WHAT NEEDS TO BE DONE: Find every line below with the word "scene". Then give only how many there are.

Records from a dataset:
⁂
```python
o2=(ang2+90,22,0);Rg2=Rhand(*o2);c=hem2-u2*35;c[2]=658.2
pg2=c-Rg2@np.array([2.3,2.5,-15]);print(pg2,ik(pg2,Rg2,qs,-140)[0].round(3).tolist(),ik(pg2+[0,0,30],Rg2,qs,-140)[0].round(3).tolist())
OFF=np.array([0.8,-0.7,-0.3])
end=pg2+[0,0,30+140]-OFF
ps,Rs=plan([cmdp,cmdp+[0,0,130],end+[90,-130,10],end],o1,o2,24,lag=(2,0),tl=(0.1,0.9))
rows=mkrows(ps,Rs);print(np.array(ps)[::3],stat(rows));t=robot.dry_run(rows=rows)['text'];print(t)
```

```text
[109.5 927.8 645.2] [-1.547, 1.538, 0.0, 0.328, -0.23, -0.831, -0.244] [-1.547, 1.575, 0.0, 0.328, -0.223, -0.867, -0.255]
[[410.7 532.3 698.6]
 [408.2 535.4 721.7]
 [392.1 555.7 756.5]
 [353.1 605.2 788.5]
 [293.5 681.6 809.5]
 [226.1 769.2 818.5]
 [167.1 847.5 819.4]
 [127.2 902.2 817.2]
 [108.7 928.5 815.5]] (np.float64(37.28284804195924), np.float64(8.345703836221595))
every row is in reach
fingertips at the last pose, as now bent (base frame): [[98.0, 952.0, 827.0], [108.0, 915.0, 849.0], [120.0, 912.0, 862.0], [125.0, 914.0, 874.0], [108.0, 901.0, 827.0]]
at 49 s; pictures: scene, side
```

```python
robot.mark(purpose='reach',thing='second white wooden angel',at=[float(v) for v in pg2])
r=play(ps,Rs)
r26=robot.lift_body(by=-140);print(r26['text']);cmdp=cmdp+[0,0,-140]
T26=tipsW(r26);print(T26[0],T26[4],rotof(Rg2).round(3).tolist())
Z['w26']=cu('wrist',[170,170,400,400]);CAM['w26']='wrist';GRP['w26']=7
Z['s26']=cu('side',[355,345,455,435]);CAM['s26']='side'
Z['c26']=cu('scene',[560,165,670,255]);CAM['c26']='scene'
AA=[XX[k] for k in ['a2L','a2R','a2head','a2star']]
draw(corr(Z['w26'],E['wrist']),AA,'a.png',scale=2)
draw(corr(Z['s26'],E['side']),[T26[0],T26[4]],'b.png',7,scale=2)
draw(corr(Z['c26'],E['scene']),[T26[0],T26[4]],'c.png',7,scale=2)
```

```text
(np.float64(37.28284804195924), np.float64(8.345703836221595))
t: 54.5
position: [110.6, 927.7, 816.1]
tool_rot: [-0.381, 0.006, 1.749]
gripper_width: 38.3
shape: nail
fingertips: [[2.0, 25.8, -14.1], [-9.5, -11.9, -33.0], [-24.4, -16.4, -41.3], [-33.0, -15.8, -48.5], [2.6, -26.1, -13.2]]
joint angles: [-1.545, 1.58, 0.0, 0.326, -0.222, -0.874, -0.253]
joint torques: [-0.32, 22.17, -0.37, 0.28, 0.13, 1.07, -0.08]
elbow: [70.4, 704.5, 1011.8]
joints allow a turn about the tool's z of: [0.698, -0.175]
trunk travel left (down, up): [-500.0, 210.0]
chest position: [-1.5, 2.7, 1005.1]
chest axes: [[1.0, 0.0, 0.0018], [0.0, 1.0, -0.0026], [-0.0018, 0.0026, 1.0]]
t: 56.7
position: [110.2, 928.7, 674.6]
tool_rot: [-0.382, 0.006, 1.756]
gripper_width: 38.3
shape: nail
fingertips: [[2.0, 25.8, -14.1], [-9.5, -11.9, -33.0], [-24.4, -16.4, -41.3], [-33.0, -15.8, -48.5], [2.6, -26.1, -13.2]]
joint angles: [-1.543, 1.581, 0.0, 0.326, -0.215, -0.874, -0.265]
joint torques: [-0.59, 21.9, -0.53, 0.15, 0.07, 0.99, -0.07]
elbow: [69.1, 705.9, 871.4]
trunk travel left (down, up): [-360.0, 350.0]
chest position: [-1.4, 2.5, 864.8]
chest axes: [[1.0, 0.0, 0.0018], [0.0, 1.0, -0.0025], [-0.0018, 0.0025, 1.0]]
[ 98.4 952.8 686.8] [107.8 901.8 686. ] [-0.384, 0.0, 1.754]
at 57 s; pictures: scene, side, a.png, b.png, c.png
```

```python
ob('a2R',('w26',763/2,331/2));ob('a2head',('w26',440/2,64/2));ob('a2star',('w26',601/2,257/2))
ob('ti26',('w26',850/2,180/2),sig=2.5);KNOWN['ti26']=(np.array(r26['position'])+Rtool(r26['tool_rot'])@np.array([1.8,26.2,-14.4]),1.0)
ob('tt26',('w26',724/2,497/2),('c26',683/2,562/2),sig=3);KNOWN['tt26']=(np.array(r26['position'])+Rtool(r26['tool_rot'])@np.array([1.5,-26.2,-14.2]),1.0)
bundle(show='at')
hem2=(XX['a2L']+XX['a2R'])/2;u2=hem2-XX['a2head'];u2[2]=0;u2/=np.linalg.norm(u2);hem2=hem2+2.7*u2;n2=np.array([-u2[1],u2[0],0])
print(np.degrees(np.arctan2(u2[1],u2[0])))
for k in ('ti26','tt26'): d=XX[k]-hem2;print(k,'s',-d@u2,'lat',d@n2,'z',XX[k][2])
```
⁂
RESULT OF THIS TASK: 4